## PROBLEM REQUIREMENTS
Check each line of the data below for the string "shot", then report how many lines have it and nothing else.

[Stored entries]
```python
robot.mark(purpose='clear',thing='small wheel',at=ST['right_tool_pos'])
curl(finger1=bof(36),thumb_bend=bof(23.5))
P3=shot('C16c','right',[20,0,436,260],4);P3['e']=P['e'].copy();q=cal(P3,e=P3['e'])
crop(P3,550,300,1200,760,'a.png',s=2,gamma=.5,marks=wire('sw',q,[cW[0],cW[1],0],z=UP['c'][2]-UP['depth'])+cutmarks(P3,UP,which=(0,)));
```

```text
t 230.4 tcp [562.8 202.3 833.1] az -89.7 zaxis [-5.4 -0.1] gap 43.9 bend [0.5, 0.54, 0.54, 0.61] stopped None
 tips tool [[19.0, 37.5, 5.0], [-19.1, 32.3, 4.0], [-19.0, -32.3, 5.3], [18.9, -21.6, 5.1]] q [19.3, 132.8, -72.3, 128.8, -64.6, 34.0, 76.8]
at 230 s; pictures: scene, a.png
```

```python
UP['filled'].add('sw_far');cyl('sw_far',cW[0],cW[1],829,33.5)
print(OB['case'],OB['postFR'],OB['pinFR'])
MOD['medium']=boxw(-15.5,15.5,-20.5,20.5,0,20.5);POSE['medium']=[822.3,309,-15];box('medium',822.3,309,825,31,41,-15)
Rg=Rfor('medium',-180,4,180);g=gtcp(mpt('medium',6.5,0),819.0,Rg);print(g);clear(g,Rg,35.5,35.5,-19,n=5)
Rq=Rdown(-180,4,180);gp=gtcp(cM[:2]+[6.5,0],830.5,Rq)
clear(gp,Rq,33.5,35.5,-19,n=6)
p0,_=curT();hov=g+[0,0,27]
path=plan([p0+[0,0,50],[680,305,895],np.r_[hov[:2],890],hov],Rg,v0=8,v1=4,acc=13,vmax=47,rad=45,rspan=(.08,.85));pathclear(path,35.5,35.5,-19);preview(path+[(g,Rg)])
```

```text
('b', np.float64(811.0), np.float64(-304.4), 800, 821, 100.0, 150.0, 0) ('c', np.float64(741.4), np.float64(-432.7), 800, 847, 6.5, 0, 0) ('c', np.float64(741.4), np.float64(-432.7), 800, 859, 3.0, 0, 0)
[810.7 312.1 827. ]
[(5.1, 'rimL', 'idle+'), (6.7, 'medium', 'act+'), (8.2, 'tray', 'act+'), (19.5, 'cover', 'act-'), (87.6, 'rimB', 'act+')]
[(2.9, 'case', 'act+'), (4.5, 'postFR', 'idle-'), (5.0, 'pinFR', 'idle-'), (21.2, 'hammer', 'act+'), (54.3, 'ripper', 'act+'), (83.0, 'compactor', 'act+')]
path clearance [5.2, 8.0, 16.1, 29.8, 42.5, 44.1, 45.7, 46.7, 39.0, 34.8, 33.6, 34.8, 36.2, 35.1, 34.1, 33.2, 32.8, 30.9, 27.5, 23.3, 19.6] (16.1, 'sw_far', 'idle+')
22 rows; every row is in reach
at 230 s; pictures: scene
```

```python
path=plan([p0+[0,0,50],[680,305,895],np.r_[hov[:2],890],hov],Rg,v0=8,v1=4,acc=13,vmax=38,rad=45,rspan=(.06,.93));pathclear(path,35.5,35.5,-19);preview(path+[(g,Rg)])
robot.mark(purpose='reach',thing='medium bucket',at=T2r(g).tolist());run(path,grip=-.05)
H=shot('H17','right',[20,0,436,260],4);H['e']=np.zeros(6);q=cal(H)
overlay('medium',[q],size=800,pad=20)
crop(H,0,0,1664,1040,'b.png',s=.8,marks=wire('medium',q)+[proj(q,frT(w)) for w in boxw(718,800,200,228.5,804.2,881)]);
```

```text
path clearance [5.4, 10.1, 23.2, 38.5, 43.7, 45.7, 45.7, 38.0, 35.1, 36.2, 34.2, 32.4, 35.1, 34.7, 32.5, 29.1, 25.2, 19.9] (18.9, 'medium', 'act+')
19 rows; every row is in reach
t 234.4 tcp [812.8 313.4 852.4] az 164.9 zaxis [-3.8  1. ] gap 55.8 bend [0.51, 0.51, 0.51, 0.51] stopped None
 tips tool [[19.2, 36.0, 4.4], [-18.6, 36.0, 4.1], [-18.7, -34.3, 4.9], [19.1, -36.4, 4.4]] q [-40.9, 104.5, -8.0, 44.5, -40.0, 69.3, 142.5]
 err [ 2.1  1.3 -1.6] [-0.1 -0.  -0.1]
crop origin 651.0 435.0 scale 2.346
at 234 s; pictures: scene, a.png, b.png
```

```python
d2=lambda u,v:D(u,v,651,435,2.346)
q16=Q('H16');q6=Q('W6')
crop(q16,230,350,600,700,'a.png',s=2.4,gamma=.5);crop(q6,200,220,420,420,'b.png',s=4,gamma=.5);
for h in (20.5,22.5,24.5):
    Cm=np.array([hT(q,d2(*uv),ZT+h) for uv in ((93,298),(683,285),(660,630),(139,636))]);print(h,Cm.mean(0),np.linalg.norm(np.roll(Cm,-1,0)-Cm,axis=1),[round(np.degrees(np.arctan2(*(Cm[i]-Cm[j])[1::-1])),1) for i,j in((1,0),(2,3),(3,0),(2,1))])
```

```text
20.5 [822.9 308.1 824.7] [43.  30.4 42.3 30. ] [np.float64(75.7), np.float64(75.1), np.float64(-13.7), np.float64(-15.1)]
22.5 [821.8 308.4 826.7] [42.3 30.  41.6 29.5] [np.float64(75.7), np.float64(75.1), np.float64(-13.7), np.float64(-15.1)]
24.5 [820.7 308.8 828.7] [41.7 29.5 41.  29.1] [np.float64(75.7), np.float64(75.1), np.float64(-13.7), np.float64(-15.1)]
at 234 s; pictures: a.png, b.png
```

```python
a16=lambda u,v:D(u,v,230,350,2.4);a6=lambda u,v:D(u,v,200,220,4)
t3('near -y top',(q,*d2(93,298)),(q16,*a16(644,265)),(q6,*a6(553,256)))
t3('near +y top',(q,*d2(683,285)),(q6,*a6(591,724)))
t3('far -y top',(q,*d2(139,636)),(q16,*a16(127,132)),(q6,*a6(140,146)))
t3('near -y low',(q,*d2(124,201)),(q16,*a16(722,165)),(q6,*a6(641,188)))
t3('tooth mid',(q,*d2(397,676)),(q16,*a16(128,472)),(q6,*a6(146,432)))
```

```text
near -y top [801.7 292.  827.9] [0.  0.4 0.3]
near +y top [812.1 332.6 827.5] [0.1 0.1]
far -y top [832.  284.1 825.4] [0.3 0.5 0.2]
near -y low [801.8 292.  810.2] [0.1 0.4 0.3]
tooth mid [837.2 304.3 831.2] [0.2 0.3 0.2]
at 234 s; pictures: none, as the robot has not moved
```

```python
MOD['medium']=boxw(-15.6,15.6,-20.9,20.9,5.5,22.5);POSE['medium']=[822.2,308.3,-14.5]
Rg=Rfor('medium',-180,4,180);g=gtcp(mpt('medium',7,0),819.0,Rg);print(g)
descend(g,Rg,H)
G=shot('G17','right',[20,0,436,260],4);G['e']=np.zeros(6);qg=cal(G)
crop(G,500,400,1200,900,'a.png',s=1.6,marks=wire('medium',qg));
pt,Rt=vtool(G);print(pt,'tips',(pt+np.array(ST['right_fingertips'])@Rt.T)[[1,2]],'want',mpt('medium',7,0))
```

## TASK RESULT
3